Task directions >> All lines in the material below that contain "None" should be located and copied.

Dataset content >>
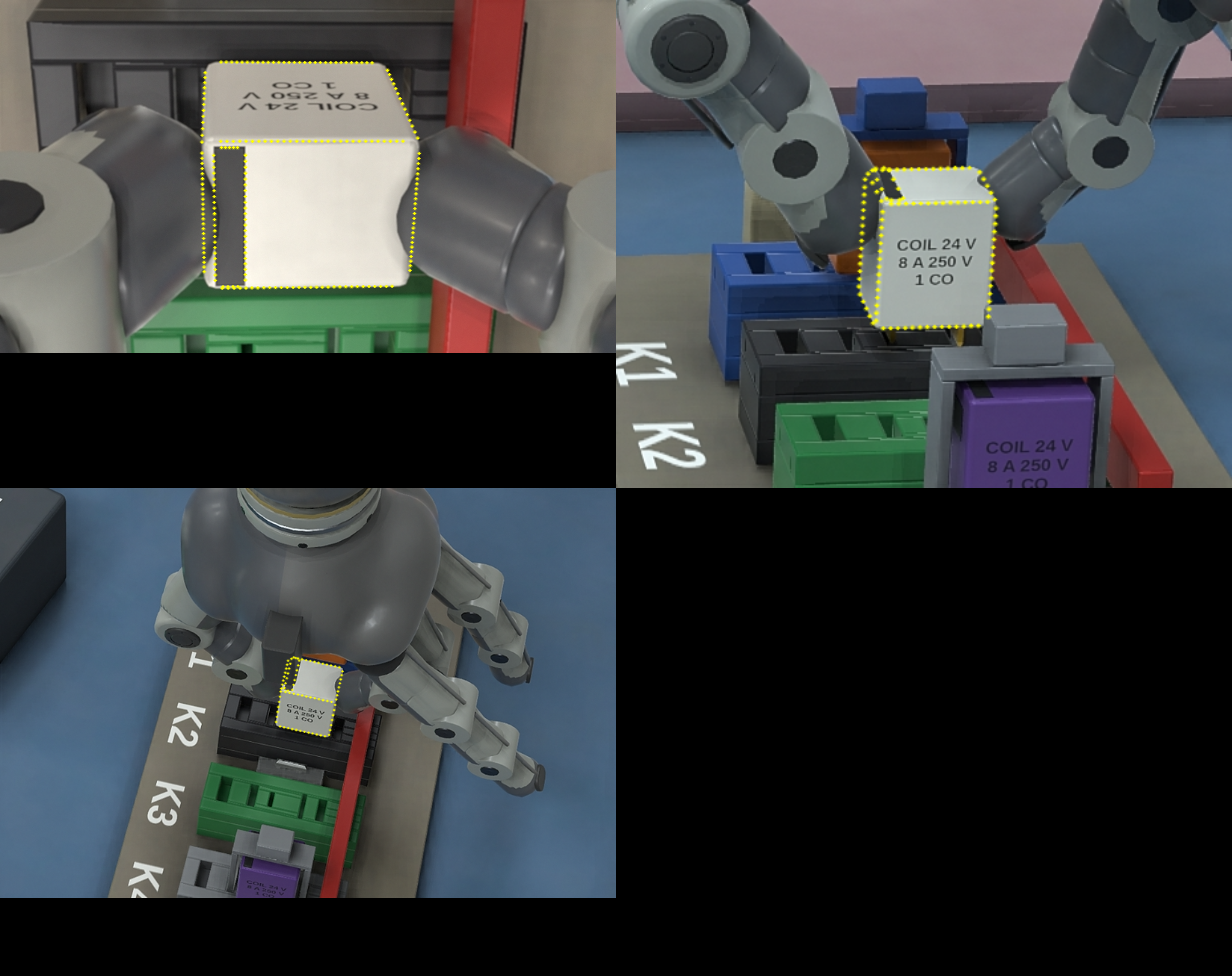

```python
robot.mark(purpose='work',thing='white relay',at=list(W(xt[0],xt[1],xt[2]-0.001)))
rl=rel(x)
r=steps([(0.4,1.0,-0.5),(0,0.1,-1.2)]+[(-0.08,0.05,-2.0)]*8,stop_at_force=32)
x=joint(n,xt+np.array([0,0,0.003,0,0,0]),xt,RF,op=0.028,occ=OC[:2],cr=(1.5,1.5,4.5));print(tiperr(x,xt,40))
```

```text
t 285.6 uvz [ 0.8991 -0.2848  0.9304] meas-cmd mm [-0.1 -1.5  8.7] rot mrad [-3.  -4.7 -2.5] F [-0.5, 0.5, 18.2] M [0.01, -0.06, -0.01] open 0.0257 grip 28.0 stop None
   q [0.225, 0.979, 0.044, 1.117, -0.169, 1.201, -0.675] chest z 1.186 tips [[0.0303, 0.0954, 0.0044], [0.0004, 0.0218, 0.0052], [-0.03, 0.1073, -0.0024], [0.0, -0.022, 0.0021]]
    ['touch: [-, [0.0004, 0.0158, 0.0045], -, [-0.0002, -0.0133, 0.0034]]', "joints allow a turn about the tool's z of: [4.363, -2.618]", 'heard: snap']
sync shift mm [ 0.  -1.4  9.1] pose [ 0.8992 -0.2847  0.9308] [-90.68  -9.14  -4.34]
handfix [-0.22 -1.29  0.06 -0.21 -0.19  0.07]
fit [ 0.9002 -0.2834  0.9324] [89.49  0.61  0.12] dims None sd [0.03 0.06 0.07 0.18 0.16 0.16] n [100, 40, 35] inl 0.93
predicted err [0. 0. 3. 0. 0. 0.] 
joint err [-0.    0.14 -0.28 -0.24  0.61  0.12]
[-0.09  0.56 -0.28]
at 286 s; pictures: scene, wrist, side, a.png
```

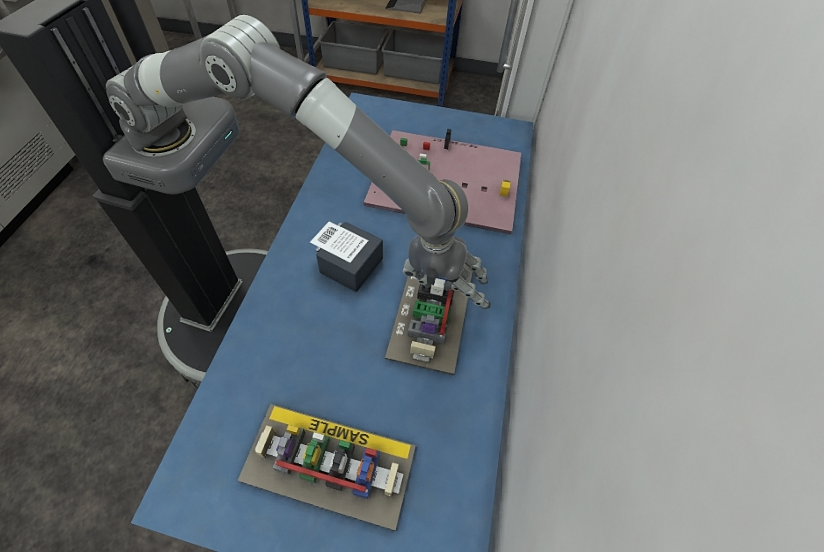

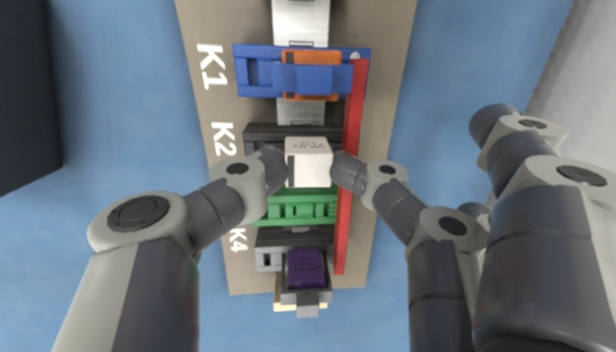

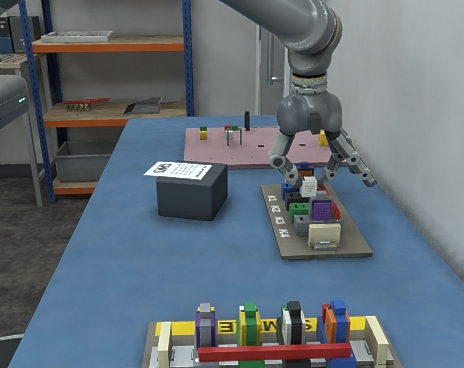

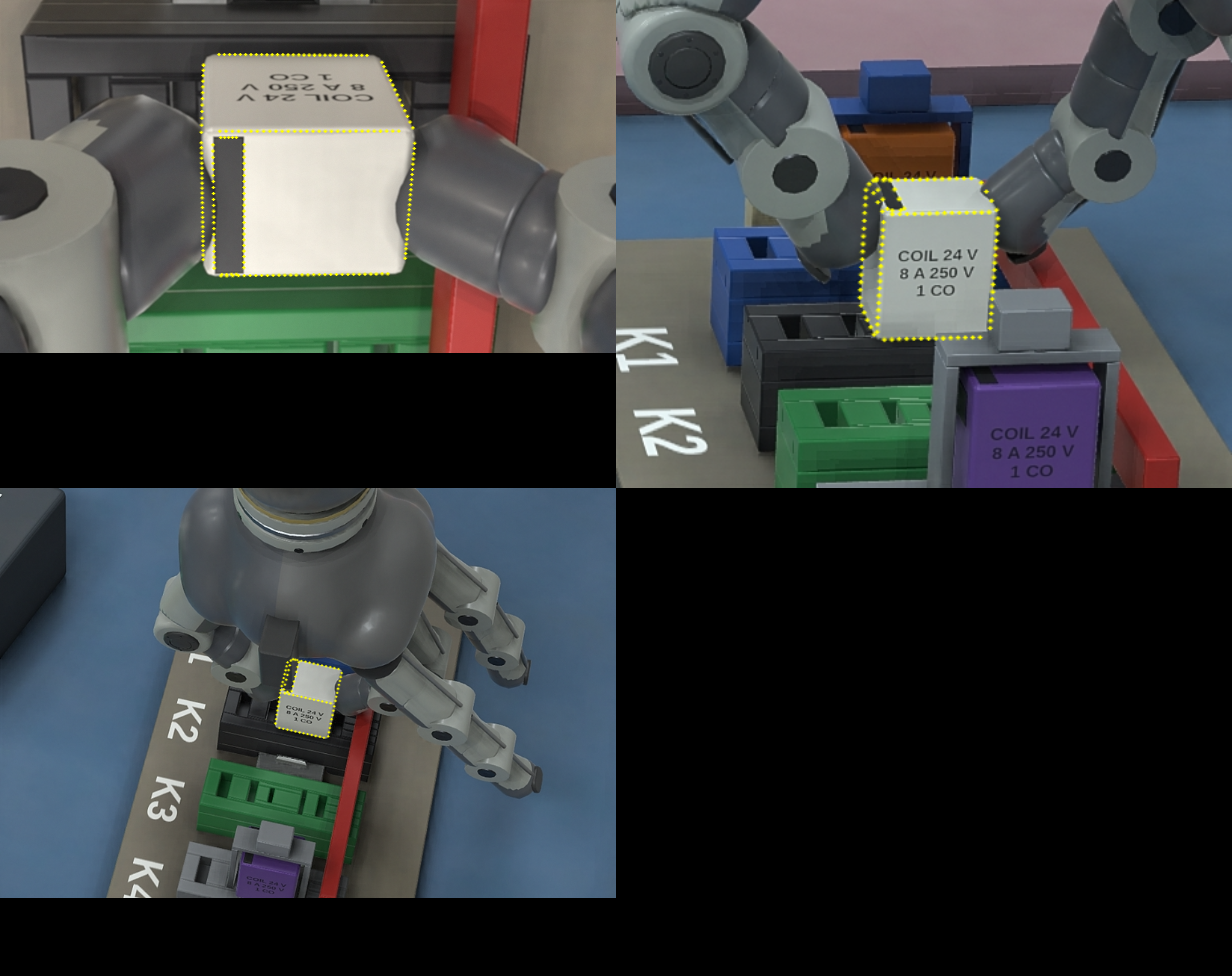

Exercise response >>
t 285.6 uvz [ 0.8991 -0.2848  0.9304] meas-cmd mm [-0.1 -1.5  8.7] rot mrad [-3.  -4.7 -2.5] F [-0.5, 0.5, 18.2] M [0.01, -0.06, -0.01] open 0.0257 grip 28.0 stop None
fit [ 0.9002 -0.2834  0.9324] [89.49  0.61  0.12] dims None sd [0.03 0.06 0.07 0.18 0.16 0.16] n [100, 40, 35] inl 0.93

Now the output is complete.